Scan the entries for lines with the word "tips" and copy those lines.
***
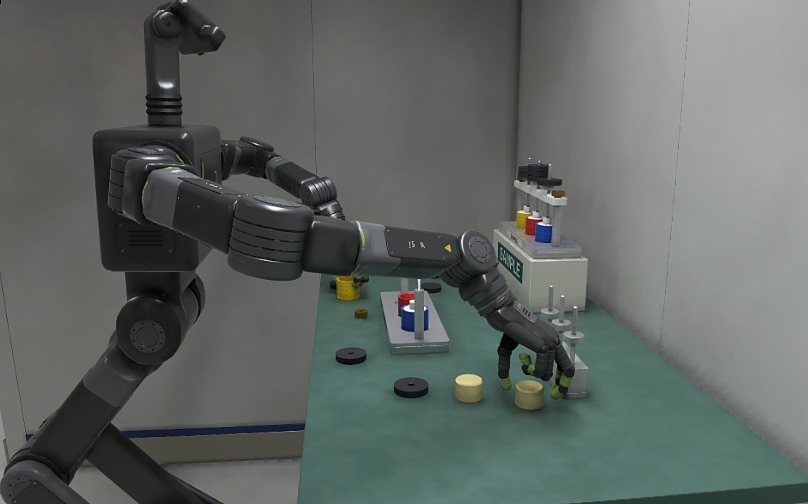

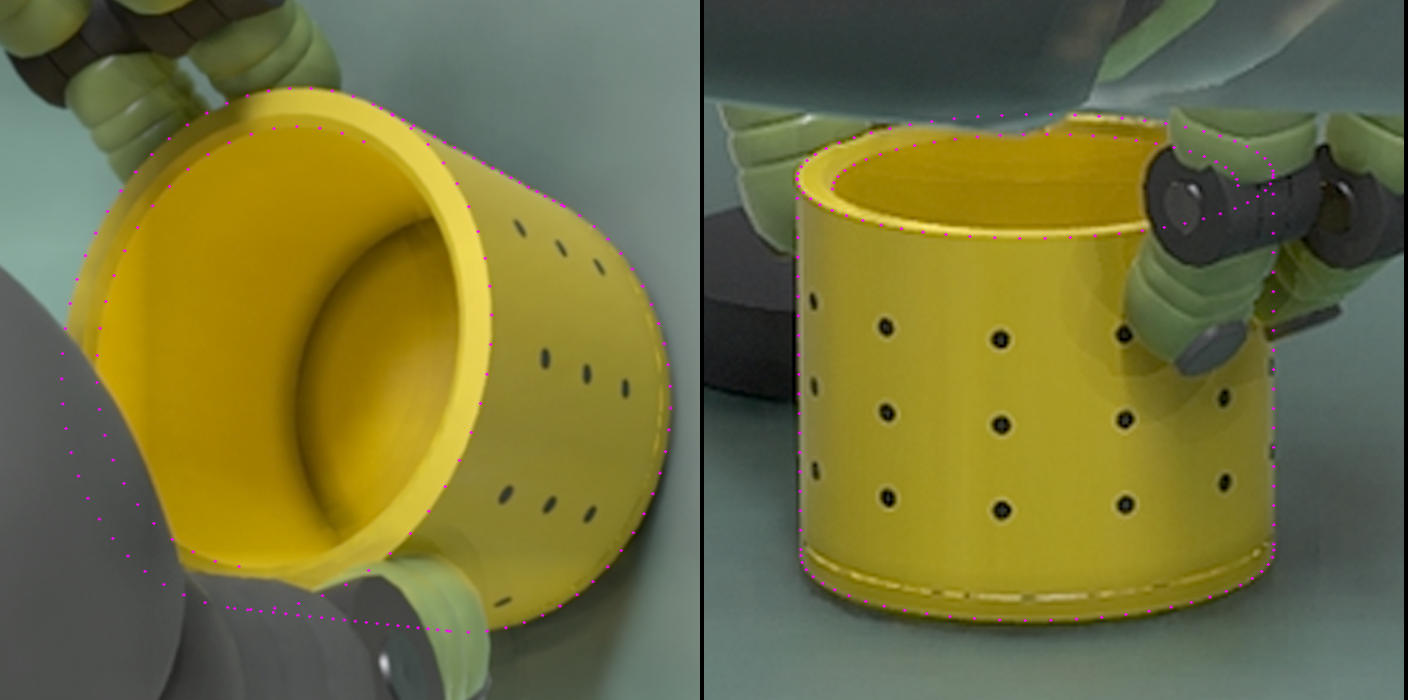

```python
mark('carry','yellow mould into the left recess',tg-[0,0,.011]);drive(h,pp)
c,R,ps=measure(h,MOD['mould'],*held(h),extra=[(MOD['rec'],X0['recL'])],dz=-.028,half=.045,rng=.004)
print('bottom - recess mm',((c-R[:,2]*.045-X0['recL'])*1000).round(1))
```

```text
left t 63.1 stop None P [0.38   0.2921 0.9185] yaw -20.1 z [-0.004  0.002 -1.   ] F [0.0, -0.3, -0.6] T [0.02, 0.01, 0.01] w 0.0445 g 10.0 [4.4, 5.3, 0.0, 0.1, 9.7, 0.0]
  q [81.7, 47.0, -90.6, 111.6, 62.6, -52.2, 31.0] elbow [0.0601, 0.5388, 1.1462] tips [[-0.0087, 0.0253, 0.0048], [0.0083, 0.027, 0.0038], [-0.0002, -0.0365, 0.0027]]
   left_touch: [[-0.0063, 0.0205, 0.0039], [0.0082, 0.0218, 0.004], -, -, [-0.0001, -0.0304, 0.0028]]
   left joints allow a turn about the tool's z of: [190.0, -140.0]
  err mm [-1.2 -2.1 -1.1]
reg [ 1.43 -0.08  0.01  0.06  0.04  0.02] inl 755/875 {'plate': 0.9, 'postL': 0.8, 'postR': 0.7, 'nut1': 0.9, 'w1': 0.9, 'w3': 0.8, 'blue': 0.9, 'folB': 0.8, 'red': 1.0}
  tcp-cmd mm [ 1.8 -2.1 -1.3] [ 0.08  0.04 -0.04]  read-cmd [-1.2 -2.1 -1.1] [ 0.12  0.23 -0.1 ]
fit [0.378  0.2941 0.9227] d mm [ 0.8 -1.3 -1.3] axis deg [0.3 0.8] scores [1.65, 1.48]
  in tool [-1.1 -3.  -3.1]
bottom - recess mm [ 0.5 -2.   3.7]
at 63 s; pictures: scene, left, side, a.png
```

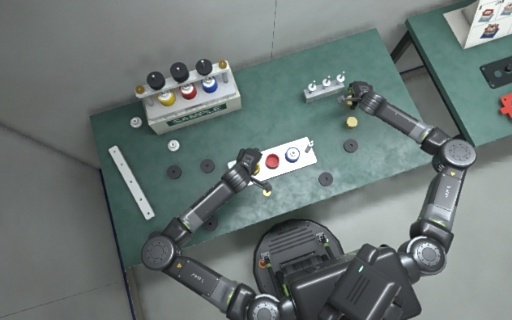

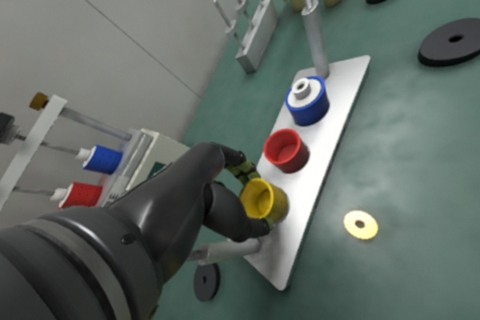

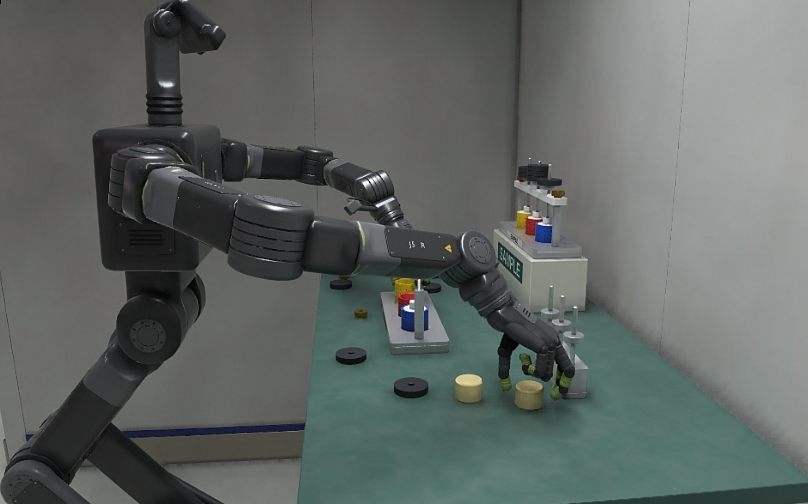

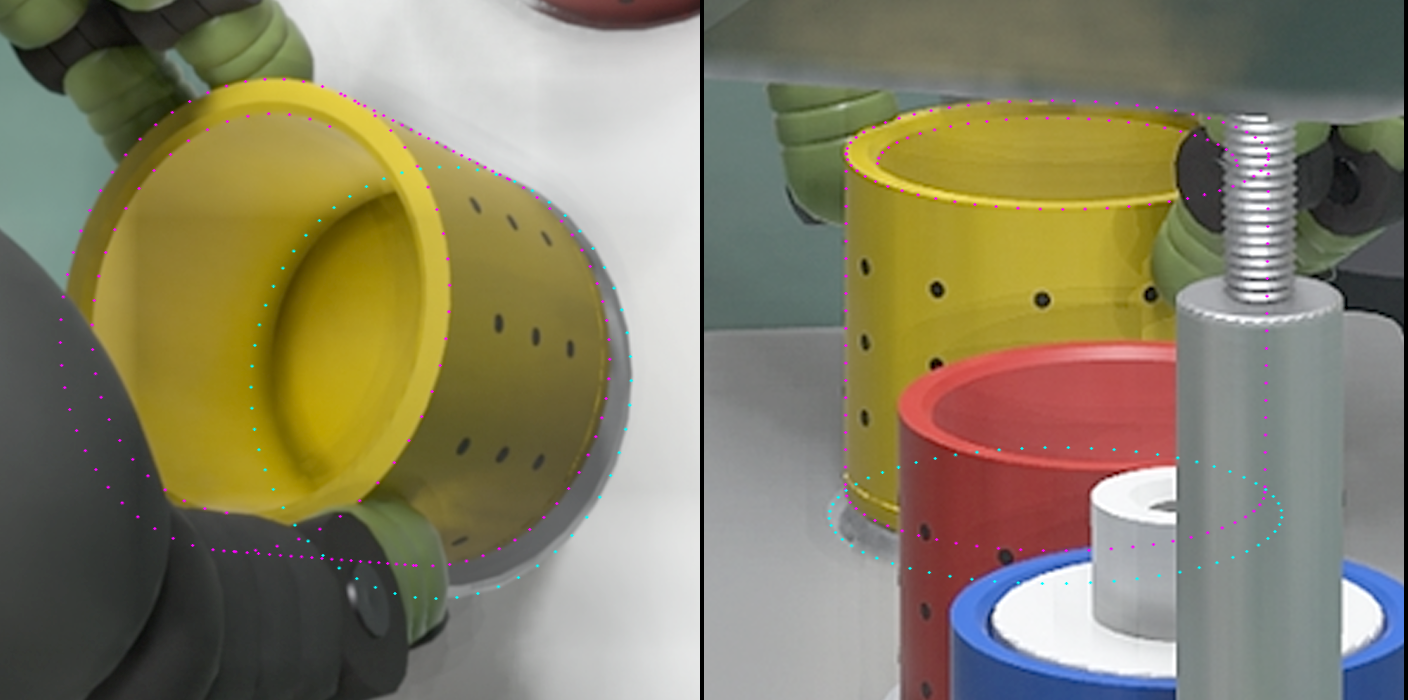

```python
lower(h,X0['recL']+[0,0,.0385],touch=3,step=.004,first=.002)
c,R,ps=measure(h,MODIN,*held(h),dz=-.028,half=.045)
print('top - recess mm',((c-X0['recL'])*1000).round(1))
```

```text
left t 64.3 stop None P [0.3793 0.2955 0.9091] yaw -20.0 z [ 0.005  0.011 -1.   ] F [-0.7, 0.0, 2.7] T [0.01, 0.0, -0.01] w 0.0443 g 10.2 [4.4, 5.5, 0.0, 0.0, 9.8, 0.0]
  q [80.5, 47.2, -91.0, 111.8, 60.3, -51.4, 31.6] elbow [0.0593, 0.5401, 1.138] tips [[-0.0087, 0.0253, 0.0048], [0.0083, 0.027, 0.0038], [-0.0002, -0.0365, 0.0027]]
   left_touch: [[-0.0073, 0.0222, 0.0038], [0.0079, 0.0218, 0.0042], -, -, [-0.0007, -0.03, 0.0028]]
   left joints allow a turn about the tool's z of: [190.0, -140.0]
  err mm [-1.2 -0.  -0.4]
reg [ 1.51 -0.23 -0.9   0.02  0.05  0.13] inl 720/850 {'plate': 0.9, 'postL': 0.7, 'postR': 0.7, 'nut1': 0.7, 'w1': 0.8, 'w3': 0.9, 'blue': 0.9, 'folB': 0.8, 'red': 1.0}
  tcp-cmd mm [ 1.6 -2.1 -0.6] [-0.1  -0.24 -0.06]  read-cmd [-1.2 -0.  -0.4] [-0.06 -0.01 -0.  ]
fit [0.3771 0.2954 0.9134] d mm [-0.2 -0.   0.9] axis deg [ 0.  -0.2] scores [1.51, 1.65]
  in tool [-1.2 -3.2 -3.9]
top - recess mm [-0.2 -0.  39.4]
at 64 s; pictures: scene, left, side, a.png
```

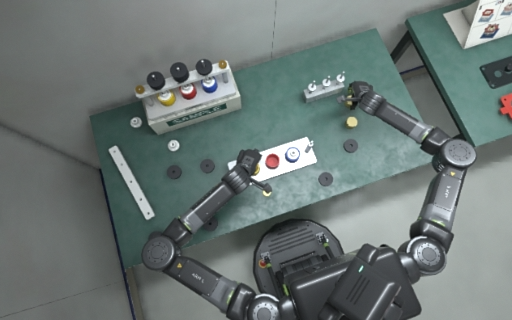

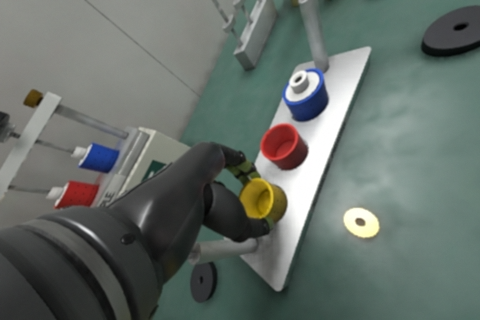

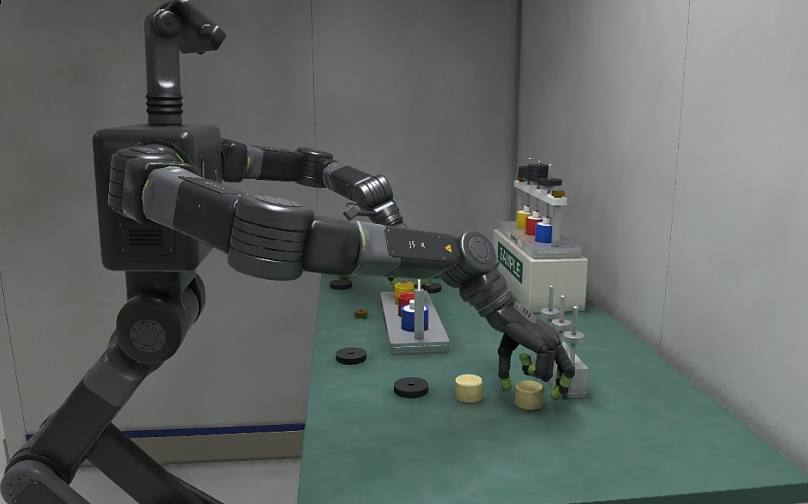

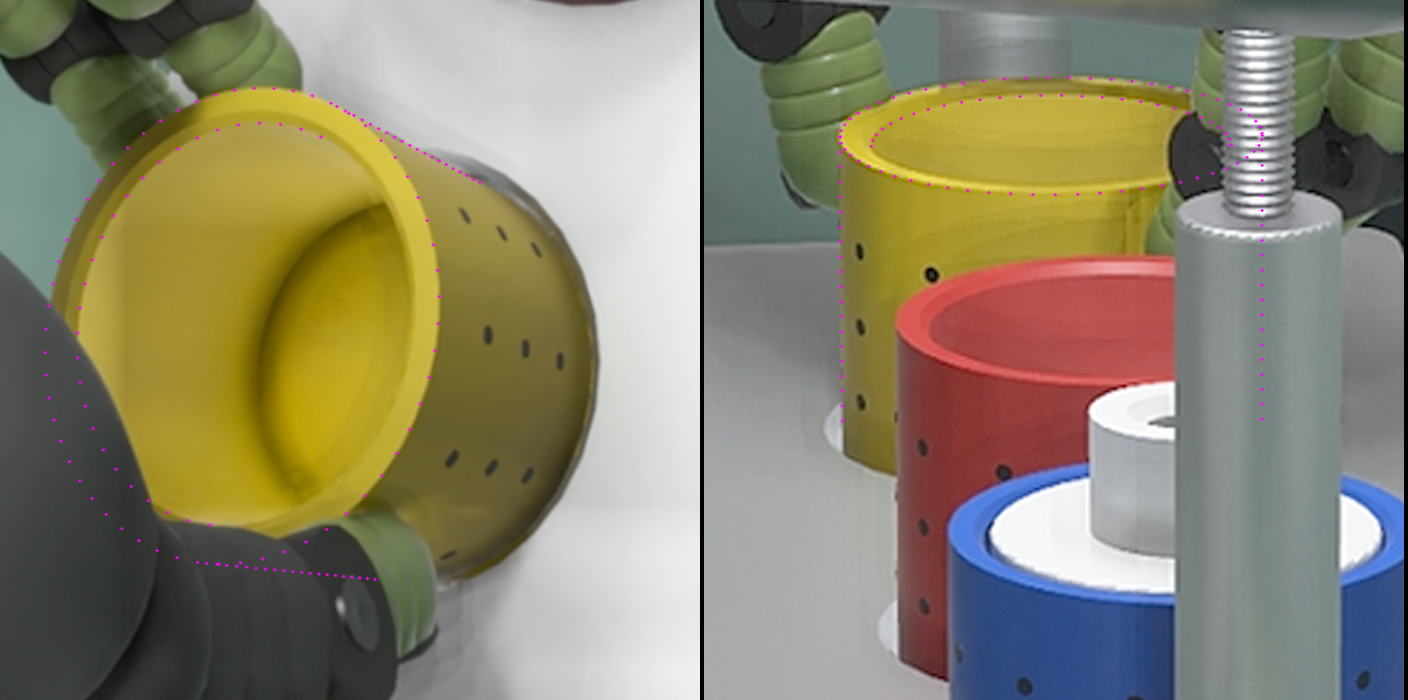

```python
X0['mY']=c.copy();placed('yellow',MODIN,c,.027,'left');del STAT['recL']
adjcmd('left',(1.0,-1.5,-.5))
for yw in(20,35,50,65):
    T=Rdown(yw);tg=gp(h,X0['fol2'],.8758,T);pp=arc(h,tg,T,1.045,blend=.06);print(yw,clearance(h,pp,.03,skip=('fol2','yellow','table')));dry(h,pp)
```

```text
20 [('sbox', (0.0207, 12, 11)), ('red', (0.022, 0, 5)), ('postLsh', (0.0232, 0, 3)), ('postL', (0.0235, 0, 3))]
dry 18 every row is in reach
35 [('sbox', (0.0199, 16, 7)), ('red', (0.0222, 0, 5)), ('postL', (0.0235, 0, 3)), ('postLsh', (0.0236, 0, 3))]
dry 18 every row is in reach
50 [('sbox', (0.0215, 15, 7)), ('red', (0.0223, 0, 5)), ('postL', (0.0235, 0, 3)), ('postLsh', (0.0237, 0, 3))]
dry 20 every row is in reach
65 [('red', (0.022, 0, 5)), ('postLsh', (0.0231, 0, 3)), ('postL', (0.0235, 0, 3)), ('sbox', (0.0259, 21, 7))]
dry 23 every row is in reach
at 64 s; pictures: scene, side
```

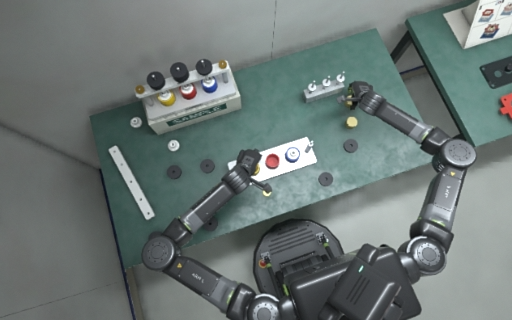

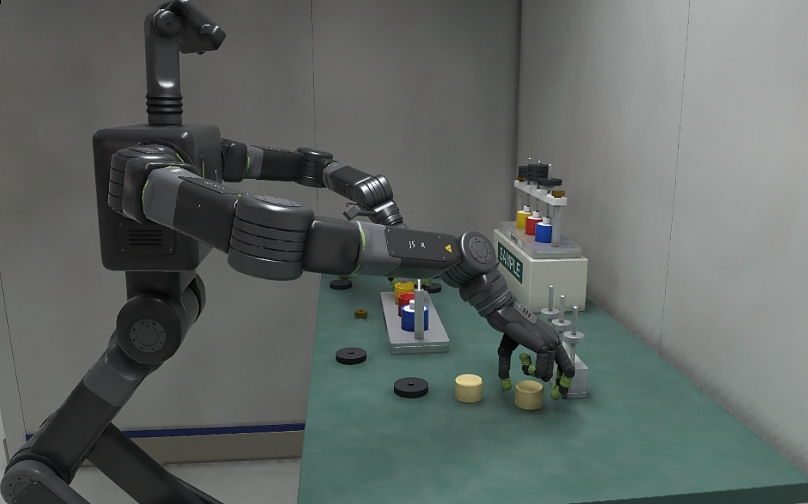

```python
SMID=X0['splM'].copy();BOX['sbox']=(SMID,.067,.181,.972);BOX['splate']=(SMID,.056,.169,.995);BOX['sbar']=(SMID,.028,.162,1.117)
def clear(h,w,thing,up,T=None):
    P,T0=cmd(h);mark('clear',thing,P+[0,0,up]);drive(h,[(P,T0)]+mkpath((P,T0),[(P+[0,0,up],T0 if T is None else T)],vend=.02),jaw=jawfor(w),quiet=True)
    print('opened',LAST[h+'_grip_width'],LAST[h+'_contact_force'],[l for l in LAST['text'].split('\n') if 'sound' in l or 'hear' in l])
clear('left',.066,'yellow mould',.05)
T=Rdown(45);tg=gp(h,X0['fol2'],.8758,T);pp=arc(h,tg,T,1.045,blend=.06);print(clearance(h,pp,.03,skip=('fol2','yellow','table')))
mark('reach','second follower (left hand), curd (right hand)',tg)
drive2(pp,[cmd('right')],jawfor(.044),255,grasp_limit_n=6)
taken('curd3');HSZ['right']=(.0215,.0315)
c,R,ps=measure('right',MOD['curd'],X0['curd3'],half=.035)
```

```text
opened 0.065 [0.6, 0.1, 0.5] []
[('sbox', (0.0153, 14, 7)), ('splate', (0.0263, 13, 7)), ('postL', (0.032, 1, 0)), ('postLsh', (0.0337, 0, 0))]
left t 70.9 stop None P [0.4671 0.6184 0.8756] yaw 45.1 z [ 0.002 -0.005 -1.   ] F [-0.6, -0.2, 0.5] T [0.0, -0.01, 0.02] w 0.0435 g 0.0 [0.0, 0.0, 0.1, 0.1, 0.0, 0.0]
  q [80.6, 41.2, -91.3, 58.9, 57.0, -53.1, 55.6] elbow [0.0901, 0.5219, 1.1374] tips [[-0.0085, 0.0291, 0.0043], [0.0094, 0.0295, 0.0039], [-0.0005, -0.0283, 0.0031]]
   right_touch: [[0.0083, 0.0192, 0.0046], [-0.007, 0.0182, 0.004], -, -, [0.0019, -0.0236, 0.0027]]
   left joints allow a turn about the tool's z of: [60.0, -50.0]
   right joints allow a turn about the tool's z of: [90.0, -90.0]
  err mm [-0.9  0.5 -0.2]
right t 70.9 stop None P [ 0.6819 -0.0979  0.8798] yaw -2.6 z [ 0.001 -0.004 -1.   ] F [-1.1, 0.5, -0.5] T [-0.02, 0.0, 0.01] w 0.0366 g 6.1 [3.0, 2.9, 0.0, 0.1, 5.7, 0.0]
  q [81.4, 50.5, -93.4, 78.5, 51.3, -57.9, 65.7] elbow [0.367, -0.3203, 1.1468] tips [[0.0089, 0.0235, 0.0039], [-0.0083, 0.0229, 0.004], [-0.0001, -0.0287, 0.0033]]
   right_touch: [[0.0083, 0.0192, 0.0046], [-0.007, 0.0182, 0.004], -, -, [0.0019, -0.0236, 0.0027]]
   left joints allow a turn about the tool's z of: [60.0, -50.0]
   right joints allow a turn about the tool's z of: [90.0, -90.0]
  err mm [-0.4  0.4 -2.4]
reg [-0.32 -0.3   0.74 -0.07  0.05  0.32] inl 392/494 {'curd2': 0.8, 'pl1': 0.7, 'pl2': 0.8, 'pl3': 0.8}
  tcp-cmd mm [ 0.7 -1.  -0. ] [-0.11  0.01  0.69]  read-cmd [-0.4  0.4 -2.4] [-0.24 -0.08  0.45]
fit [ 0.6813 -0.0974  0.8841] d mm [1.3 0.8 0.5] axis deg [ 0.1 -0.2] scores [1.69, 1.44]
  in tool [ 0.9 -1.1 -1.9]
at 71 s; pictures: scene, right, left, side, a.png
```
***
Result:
  q [81.7, 47.0, -90.6, 111.6, 62.6, -52.2, 31.0] elbow [0.0601, 0.5388, 1.1462] tips [[-0.0087, 0.0253, 0.0048], [0.0083, 0.027, 0.0038], [-0.0002, -0.0365, 0.0027]]
  q [80.5, 47.2, -91.0, 111.8, 60.3, -51.4, 31.6] elbow [0.0593, 0.5401, 1.138] tips [[-0.0087, 0.0253, 0.0048], [0.0083, 0.027, 0.0038], [-0.0002, -0.0365, 0.0027]]
  q [80.6, 41.2, -91.3, 58.9, 57.0, -53.1, 55.6] elbow [0.0901, 0.5219, 1.1374] tips [[-0.0085, 0.0291, 0.0043], [0.0094, 0.0295, 0.0039], [-0.0005, -0.0283, 0.0031]]
  q [81.4, 50.5, -93.4, 78.5, 51.3, -57.9, 65.7] elbow [0.367, -0.3203, 1.1468] tips [[0.0089, 0.0235, 0.0039], [-0.0083, 0.0229, 0.004], [-0.0001, -0.0287, 0.0033]]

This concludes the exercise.